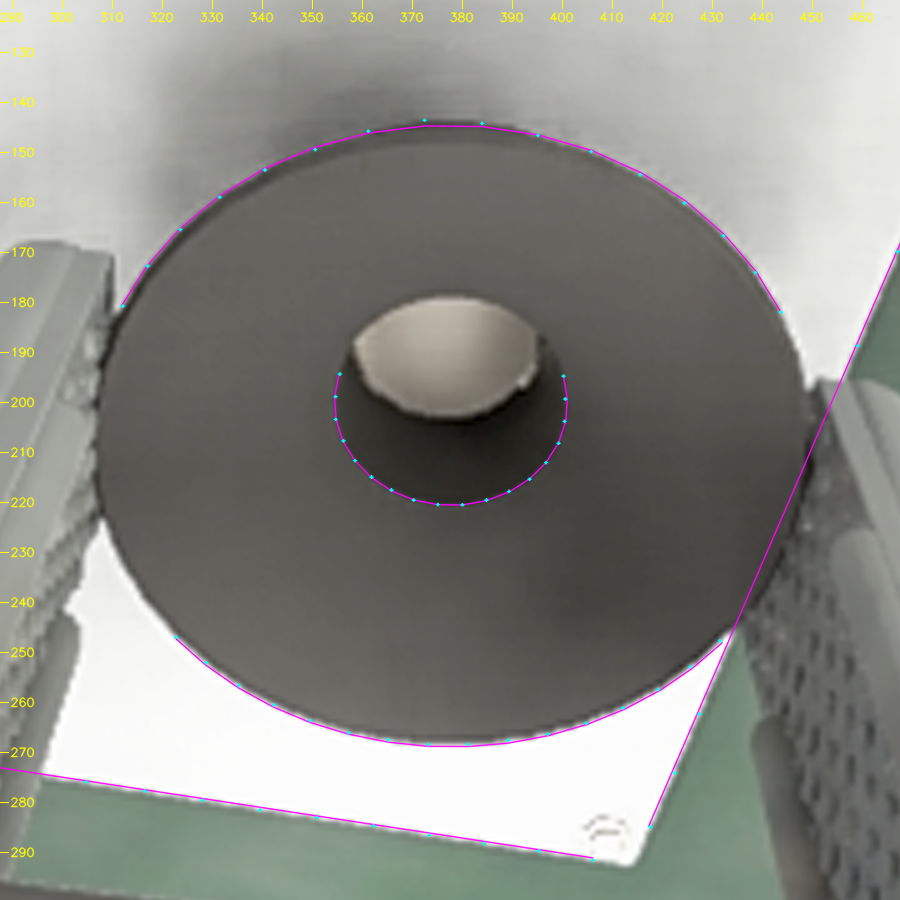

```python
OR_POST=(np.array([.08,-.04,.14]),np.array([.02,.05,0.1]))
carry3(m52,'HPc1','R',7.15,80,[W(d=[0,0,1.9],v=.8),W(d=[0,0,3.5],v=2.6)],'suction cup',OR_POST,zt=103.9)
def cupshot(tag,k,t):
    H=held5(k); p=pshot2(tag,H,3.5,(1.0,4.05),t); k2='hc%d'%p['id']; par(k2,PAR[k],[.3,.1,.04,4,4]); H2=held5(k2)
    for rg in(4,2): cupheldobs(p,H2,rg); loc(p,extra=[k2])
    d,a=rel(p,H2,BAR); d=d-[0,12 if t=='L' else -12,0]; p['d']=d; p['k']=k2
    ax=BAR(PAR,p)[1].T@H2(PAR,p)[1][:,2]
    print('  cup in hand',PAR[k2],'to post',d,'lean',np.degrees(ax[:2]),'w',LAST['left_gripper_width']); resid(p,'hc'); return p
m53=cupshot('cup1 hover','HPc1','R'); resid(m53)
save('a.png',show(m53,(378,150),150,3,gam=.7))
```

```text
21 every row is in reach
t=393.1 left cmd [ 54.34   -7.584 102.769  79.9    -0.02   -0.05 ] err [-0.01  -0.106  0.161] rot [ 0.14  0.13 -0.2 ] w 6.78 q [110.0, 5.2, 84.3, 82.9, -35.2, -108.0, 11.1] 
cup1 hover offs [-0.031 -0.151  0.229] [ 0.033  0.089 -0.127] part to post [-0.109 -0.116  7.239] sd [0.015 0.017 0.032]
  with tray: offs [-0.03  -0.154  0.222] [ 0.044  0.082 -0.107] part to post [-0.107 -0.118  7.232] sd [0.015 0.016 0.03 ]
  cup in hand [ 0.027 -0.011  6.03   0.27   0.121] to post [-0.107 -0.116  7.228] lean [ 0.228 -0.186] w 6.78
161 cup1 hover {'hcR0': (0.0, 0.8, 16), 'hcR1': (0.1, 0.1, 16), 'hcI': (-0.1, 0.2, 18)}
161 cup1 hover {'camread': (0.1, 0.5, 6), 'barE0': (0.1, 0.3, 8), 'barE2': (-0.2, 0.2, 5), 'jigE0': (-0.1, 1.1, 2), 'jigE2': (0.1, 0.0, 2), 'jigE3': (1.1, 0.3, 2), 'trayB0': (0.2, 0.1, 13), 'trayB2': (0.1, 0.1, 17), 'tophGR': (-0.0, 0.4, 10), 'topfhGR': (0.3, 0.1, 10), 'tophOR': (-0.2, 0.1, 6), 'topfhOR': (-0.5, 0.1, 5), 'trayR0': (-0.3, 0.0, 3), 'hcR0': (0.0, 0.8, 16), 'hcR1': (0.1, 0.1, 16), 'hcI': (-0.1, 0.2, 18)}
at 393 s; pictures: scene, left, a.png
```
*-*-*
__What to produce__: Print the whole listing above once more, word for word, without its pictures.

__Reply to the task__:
```python
OR_POST=(np.array([.08,-.04,.14]),np.array([.02,.05,0.1]))
carry3(m52,'HPc1','R',7.15,80,[W(d=[0,0,1.9],v=.8),W(d=[0,0,3.5],v=2.6)],'suction cup',OR_POST,zt=103.9)
def cupshot(tag,k,t):
    H=held5(k); p=pshot2(tag,H,3.5,(1.0,4.05),t); k2='hc%d'%p['id']; par(k2,PAR[k],[.3,.1,.04,4,4]); H2=held5(k2)
    for rg in(4,2): cupheldobs(p,H2,rg); loc(p,extra=[k2])
    d,a=rel(p,H2,BAR); d=d-[0,12 if t=='L' else -12,0]; p['d']=d; p['k']=k2
    ax=BAR(PAR,p)[1].T@H2(PAR,p)[1][:,2]
    print('  cup in hand',PAR[k2],'to post',d,'lean',np.degrees(ax[:2]),'w',LAST['left_gripper_width']); resid(p,'hc'); return p
m53=cupshot('cup1 hover','HPc1','R'); resid(m53)
save('a.png',show(m53,(378,150),150,3,gam=.7))
```

```text
21 every row is in reach
t=393.1 left cmd [ 54.34   -7.584 102.769  79.9    -0.02   -0.05 ] err [-0.01  -0.106  0.161] rot [ 0.14  0.13 -0.2 ] w 6.78 q [110.0, 5.2, 84.3, 82.9, -35.2, -108.0, 11.1] 
cup1 hover offs [-0.031 -0.151  0.229] [ 0.033  0.089 -0.127] part to post [-0.109 -0.116  7.239] sd [0.015 0.017 0.032]
  with tray: offs [-0.03  -0.154  0.222] [ 0.044  0.082 -0.107] part to post [-0.107 -0.118  7.232] sd [0.015 0.016 0.03 ]
  cup in hand [ 0.027 -0.011  6.03   0.27   0.121] to post [-0.107 -0.116  7.228] lean [ 0.228 -0.186] w 6.78
161 cup1 hover {'hcR0': (0.0, 0.8, 16), 'hcR1': (0.1, 0.1, 16), 'hcI': (-0.1, 0.2, 18)}
161 cup1 hover {'camread': (0.1, 0.5, 6), 'barE0': (0.1, 0.3, 8), 'barE2': (-0.2, 0.2, 5), 'jigE0': (-0.1, 1.1, 2), 'jigE2': (0.1, 0.0, 2), 'jigE3': (1.1, 0.3, 2), 'trayB0': (0.2, 0.1, 13), 'trayB2': (0.1, 0.1, 17), 'tophGR': (-0.0, 0.4, 10), 'topfhGR': (0.3, 0.1, 10), 'tophOR': (-0.2, 0.1, 6), 'topfhOR': (-0.5, 0.1, 5), 'trayR0': (-0.3, 0.0, 3), 'hcR0': (0.0, 0.8, 16), 'hcR1': (0.1, 0.1, 16), 'hcI': (-0.1, 0.2, 18)}
at 393 s; pictures: scene, left, a.png
```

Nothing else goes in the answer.